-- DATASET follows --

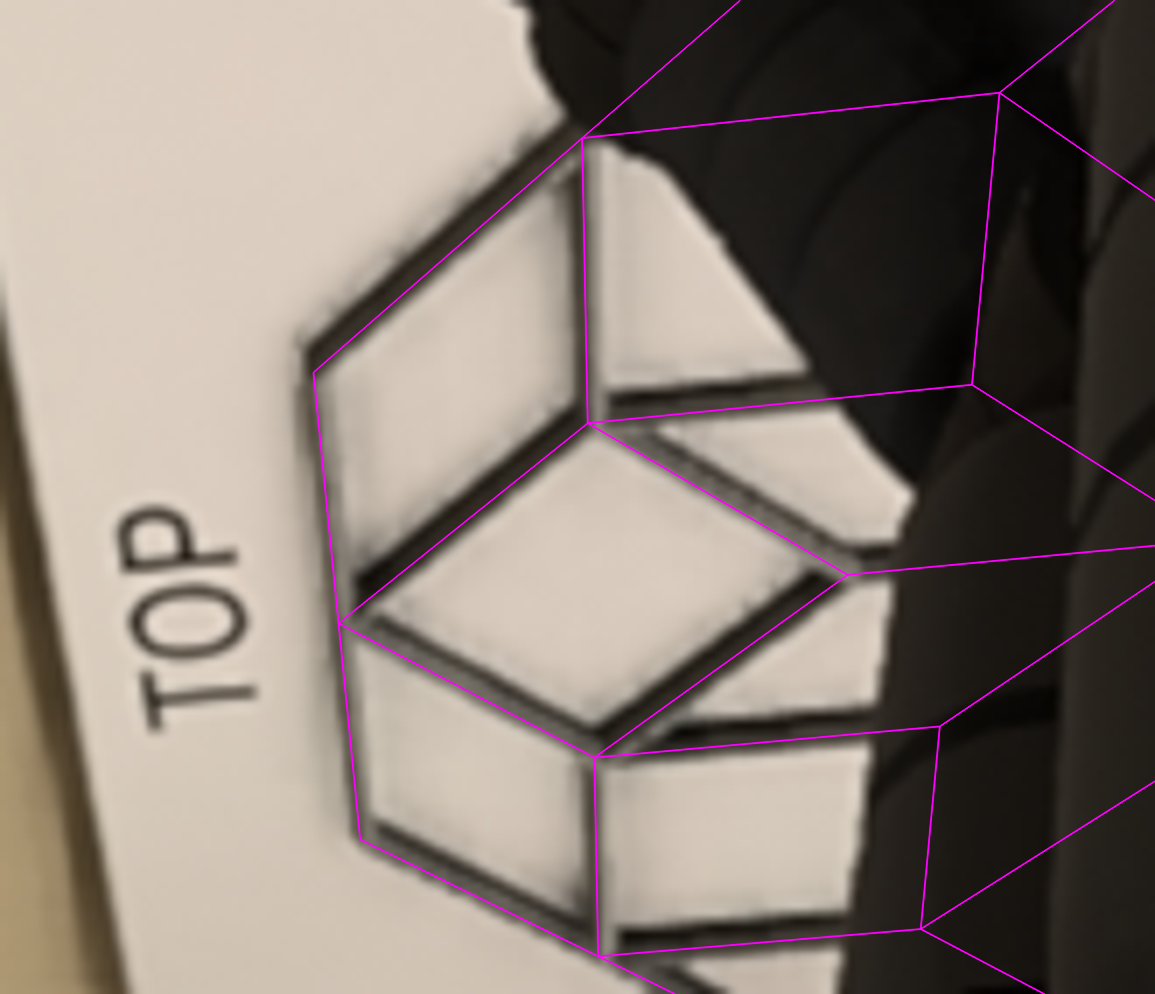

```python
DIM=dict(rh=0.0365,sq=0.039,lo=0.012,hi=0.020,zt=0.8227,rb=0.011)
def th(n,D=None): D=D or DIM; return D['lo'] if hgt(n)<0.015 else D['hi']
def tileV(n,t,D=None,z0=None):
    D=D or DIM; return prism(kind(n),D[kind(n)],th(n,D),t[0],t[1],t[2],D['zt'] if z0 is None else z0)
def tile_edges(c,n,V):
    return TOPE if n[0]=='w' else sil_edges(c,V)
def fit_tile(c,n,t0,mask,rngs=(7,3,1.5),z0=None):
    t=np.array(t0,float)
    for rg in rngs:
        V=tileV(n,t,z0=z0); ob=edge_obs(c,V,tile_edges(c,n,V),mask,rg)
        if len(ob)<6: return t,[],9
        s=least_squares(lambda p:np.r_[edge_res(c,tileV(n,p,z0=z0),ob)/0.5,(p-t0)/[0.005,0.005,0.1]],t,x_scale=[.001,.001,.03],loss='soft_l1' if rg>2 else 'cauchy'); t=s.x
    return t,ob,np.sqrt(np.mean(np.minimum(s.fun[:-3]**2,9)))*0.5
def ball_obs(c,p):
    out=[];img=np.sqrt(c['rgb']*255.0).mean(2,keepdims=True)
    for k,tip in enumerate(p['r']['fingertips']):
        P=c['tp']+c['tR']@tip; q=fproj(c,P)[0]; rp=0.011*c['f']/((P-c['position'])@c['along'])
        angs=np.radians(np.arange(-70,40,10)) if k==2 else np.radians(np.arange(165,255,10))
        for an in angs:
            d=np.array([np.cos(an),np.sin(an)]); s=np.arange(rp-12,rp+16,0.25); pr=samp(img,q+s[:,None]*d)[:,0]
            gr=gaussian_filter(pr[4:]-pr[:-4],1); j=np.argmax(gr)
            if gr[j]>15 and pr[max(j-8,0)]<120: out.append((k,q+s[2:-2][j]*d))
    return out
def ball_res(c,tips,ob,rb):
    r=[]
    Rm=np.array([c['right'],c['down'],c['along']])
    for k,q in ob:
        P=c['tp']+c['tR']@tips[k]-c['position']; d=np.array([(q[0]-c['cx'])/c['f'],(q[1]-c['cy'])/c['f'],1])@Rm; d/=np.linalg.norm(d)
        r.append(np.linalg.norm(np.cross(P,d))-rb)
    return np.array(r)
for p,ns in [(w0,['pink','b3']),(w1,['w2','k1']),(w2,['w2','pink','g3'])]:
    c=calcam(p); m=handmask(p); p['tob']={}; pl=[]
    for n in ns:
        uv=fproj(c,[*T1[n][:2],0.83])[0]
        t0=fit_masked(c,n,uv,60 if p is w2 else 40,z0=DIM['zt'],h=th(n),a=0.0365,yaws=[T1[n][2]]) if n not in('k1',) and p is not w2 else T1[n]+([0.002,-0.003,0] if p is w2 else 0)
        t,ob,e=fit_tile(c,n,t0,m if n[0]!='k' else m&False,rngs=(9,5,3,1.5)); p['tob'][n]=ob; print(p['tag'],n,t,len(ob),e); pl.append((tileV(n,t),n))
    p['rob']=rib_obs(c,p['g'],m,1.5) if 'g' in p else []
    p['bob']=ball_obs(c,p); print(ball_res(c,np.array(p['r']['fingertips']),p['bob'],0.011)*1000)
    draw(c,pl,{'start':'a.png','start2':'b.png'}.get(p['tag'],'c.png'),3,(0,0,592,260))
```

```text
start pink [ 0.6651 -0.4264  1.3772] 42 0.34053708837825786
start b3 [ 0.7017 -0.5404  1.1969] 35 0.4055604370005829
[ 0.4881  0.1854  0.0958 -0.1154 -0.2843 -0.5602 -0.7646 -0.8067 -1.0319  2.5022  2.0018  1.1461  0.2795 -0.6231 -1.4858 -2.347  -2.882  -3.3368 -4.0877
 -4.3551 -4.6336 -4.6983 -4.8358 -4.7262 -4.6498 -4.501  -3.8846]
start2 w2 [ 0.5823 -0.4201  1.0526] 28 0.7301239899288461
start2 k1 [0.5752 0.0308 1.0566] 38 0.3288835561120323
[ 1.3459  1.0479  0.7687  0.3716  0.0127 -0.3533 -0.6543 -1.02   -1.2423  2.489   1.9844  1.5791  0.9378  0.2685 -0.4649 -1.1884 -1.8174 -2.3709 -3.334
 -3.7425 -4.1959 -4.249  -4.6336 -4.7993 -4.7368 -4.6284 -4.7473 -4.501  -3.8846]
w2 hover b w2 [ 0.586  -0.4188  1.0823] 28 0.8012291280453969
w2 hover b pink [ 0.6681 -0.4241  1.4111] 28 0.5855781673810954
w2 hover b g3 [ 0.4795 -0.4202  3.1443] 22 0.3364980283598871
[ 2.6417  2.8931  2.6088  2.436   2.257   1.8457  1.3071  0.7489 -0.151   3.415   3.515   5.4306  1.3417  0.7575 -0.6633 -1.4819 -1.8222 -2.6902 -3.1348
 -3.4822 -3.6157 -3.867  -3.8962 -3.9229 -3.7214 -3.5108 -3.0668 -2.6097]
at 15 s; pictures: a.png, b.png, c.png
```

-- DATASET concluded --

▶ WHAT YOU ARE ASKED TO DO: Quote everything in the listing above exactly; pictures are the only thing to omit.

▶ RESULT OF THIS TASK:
```python
DIM=dict(rh=0.0365,sq=0.039,lo=0.012,hi=0.020,zt=0.8227,rb=0.011)
def th(n,D=None): D=D or DIM; return D['lo'] if hgt(n)<0.015 else D['hi']
def tileV(n,t,D=None,z0=None):
    D=D or DIM; return prism(kind(n),D[kind(n)],th(n,D),t[0],t[1],t[2],D['zt'] if z0 is None else z0)
def tile_edges(c,n,V):
    return TOPE if n[0]=='w' else sil_edges(c,V)
def fit_tile(c,n,t0,mask,rngs=(7,3,1.5),z0=None):
    t=np.array(t0,float)
    for rg in rngs:
        V=tileV(n,t,z0=z0); ob=edge_obs(c,V,tile_edges(c,n,V),mask,rg)
        if len(ob)<6: return t,[],9
        s=least_squares(lambda p:np.r_[edge_res(c,tileV(n,p,z0=z0),ob)/0.5,(p-t0)/[0.005,0.005,0.1]],t,x_scale=[.001,.001,.03],loss='soft_l1' if rg>2 else 'cauchy'); t=s.x
    return t,ob,np.sqrt(np.mean(np.minimum(s.fun[:-3]**2,9)))*0.5
def ball_obs(c,p):
    out=[];img=np.sqrt(c['rgb']*255.0).mean(2,keepdims=True)
    for k,tip in enumerate(p['r']['fingertips']):
        P=c['tp']+c['tR']@tip; q=fproj(c,P)[0]; rp=0.011*c['f']/((P-c['position'])@c['along'])
        angs=np.radians(np.arange(-70,40,10)) if k==2 else np.radians(np.arange(165,255,10))
        for an in angs:
            d=np.array([np.cos(an),np.sin(an)]); s=np.arange(rp-12,rp+16,0.25); pr=samp(img,q+s[:,None]*d)[:,0]
            gr=gaussian_filter(pr[4:]-pr[:-4],1); j=np.argmax(gr)
            if gr[j]>15 and pr[max(j-8,0)]<120: out.append((k,q+s[2:-2][j]*d))
    return out
def ball_res(c,tips,ob,rb):
    r=[]
    Rm=np.array([c['right'],c['down'],c['along']])
    for k,q in ob:
        P=c['tp']+c['tR']@tips[k]-c['position']; d=np.array([(q[0]-c['cx'])/c['f'],(q[1]-c['cy'])/c['f'],1])@Rm; d/=np.linalg.norm(d)
        r.append(np.linalg.norm(np.cross(P,d))-rb)
    return np.array(r)
for p,ns in [(w0,['pink','b3']),(w1,['w2','k1']),(w2,['w2','pink','g3'])]:
    c=calcam(p); m=handmask(p); p['tob']={}; pl=[]
    for n in ns:
        uv=fproj(c,[*T1[n][:2],0.83])[0]
        t0=fit_masked(c,n,uv,60 if p is w2 else 40,z0=DIM['zt'],h=th(n),a=0.0365,yaws=[T1[n][2]]) if n not in('k1',) and p is not w2 else T1[n]+([0.002,-0.003,0] if p is w2 else 0)
        t,ob,e=fit_tile(c,n,t0,m if n[0]!='k' else m&False,rngs=(9,5,3,1.5)); p['tob'][n]=ob; print(p['tag'],n,t,len(ob),e); pl.append((tileV(n,t),n))
    p['rob']=rib_obs(c,p['g'],m,1.5) if 'g' in p else []
    p['bob']=ball_obs(c,p); print(ball_res(c,np.array(p['r']['fingertips']),p['bob'],0.011)*1000)
    draw(c,pl,{'start':'a.png','start2':'b.png'}.get(p['tag'],'c.png'),3,(0,0,592,260))
```

```text
start pink [ 0.6651 -0.4264  1.3772] 42 0.34053708837825786
start b3 [ 0.7017 -0.5404  1.1969] 35 0.4055604370005829
[ 0.4881  0.1854  0.0958 -0.1154 -0.2843 -0.5602 -0.7646 -0.8067 -1.0319  2.5022  2.0018  1.1461  0.2795 -0.6231 -1.4858 -2.347  -2.882  -3.3368 -4.0877
 -4.3551 -4.6336 -4.6983 -4.8358 -4.7262 -4.6498 -4.501  -3.8846]
start2 w2 [ 0.5823 -0.4201  1.0526] 28 0.7301239899288461
start2 k1 [0.5752 0.0308 1.0566] 38 0.3288835561120323
[ 1.3459  1.0479  0.7687  0.3716  0.0127 -0.3533 -0.6543 -1.02   -1.2423  2.489   1.9844  1.5791  0.9378  0.2685 -0.4649 -1.1884 -1.8174 -2.3709 -3.334
 -3.7425 -4.1959 -4.249  -4.6336 -4.7993 -4.7368 -4.6284 -4.7473 -4.501  -3.8846]
w2 hover b w2 [ 0.586  -0.4188  1.0823] 28 0.8012291280453969
w2 hover b pink [ 0.6681 -0.4241  1.4111] 28 0.5855781673810954
w2 hover b g3 [ 0.4795 -0.4202  3.1443] 22 0.3364980283598871
[ 2.6417  2.8931  2.6088  2.436   2.257   1.8457  1.3071  0.7489 -0.151   3.415   3.515   5.4306  1.3417  0.7575 -0.6633 -1.4819 -1.8222 -2.6902 -3.1348
 -3.4822 -3.6157 -3.867  -3.8962 -3.9229 -3.7214 -3.5108 -3.0668 -2.6097]
at 15 s; pictures: a.png, b.png, c.png
```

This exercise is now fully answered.